Your media production company recently moved all its infrastructure into Azure.
Every 14 days you run a batch to render several thousand video clips into various media formats for customers. At the moment the batch job is run on a single H-series virtual machine (VM).
You need to design a scalable compute solution. The solution must meet the following technical and business requirements:
* Must use VM instance sizes smaller than H series
* Must support automatic scale out and scale in based on CPU metrics
* Must minimize deployment time
* Must minimize administrative overhead
What should you do?
You should deploy a virtual machine scale set (VMSS). Scale sets represent the only way to horizontally scale Azure VMs automatically. A scale set is a collection of two or more identically configured Windows Server or Linux VMs that provide full, centralized control over their lifecycle. Scale sets support up to 1,000 instances when you use VM images in the Azure Marketplace.
You cannot configure an auto-scaling rule on the existing VM. Scale sets are the only way to horizontally autoscale Azure VMs. By contrast, Azure App Service apps can be configured individually with auto-scaling rules based on time, date, or CPU metric.

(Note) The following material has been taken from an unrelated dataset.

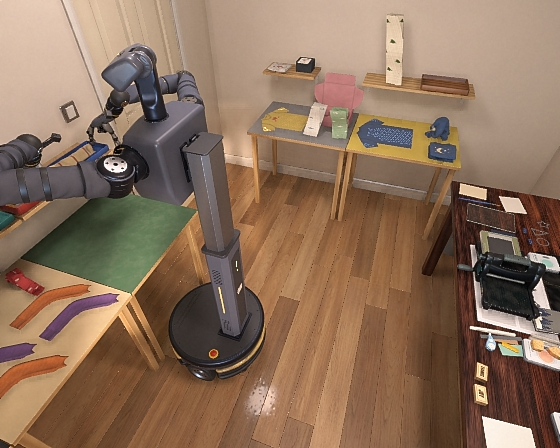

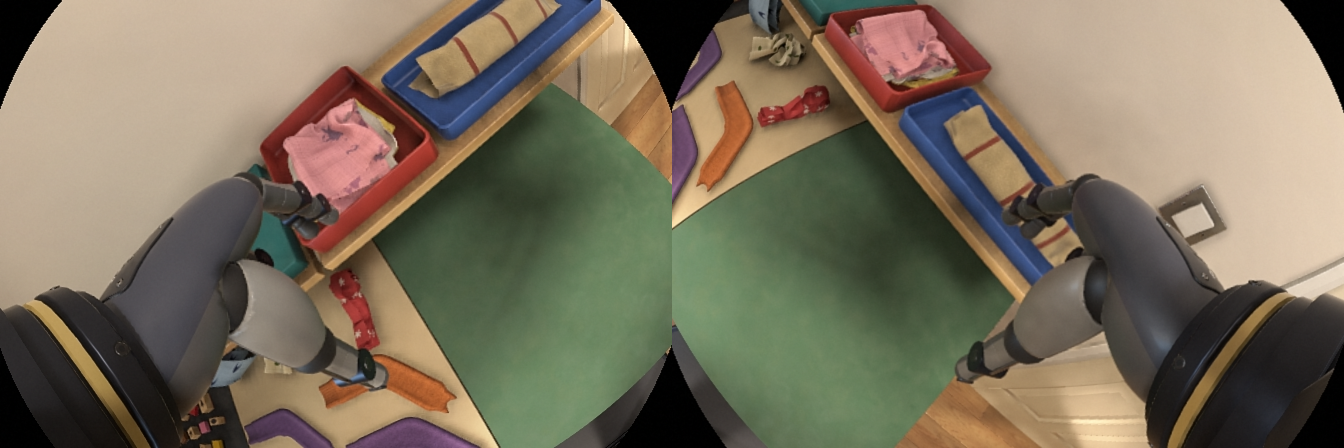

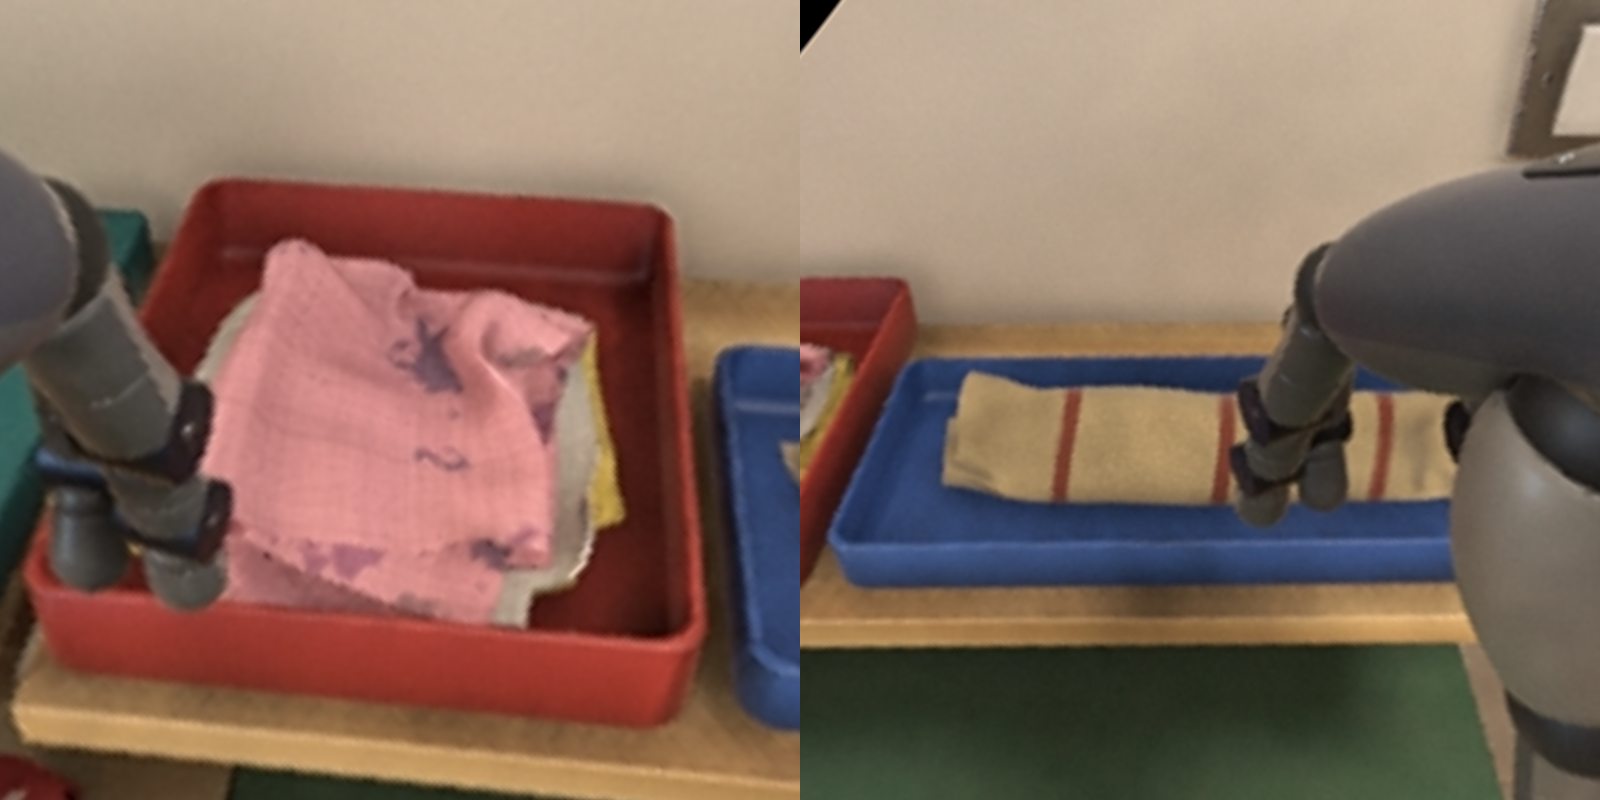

You should not create an Azure Data Factory pipeline. Azure Data Factory is a cloud-based data orchestration engine similar in function to SQL Server Integration Services (SSIS). Therefore, Data Factory is not appropriate for this scenario.
You should not author an ARM template that creates additional VMs. While you can indeed use ARM templates to automate the deployment and removal of VMs, doing so violates the scenario constraints of minimized setup time and management overhead.